İşte bu yüzden; geçmişe ait bir suç, bir zamanlar yapılmış ama artık düzeltilmeye çalışılan bir hata Ben’in ayağına dolanıp duruyor sürekli ve onu işinden ediyor önce. Karısı ve kızıyla yaşadığı küçük, mutlu hayatından, hatasının farkında olan bir insanın düzelme, düzeltme çabalarından, gelecek planlarından, ve hatta kendi yaşamından...Sonrası mı? Sonrası hapisten yeni çıkan kardeşle girişilen bir soygun, yakalanma, vurulan ve ölen kardeş, verilen idam cezası...Temyizden dönen kararın ardından son kez kızıyla konuştuğunda, bu sefer ki farklı, diye cevap veriyor o küçücük ağızdan çıkan “ne zaman geleceksin” sorularına. Her zaman baban olacağım senin, diyor her zaman seni seveceğim. Aynı sana anlattığım alakarga hikayesindeki gibi evet ama farkı; bu sefer geri dönmeyeceğim.

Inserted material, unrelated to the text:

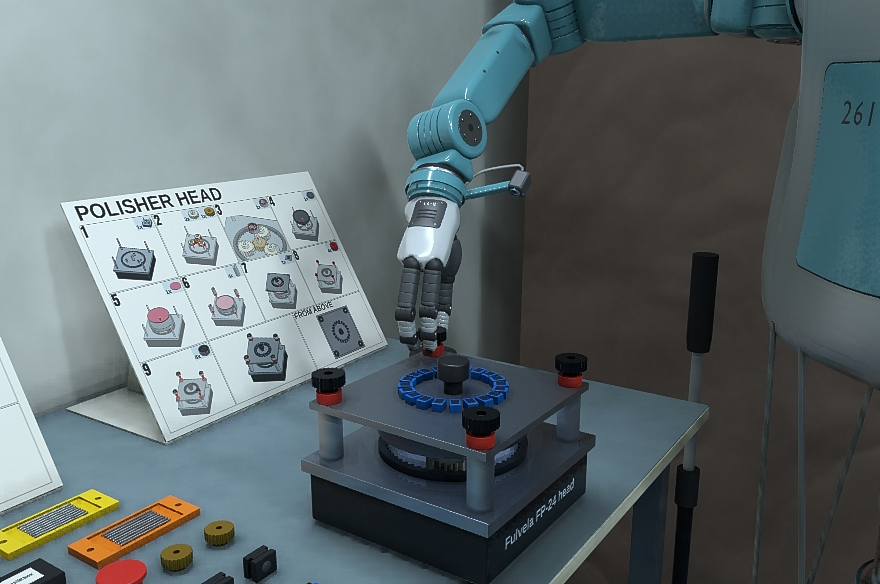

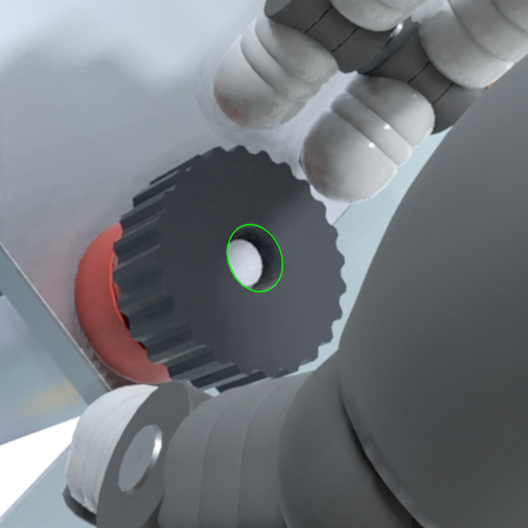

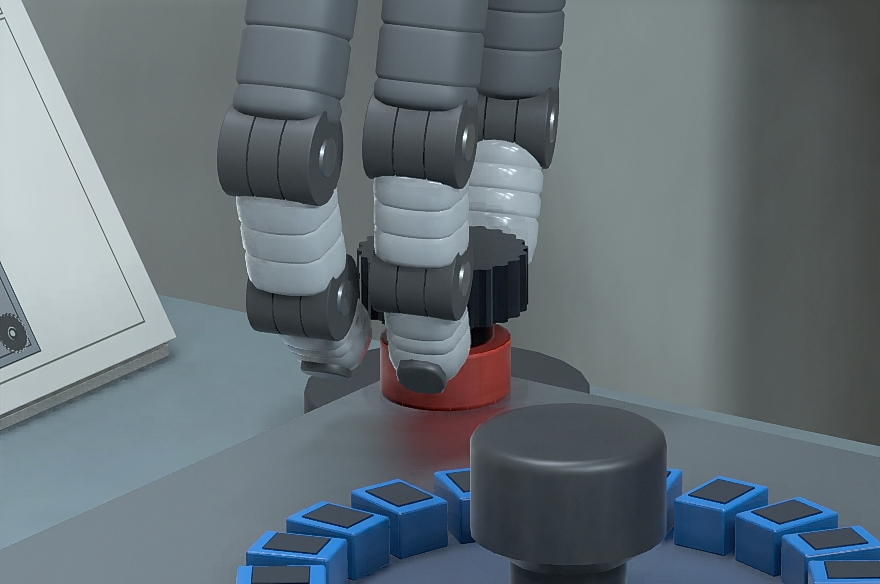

Geri dönmüyor. En son idam edilirken görüyoruz Ben’i, iğneler hayatını ondan alacak zehri birer birer vücuduna enjekte ederken. Kızına ve karısına, eski yaşamına geri dönemiyor ama ölmüyor da. Uyandığı yer başka bir mekan, başka bir zaman sanki, neresi, diye sorduğunda burası senin ikinci şansın, dedikleri. Küçük bir kasaba, hasta olduğu söylenen insanların olduğu bir tesis, orman içinde bir kulübe, peşinden ayrılmayan bir köpek, duyduğu tuhaf sesler, ve sürekli gözünün önüne gelip duran geçmiş zaman parçacıkları...Artık geçmişin yok diyorlar oysa ona, sen geçmişini kendin öldürdün. Senin için artık sadece burası var. Buranın ötesinde ise sadece ölüm. İşte bu yüzden burada devam edeceksin yeni hayatına, yeni biri olarak. İşte tam da bu yüzden buradan gidemezsin.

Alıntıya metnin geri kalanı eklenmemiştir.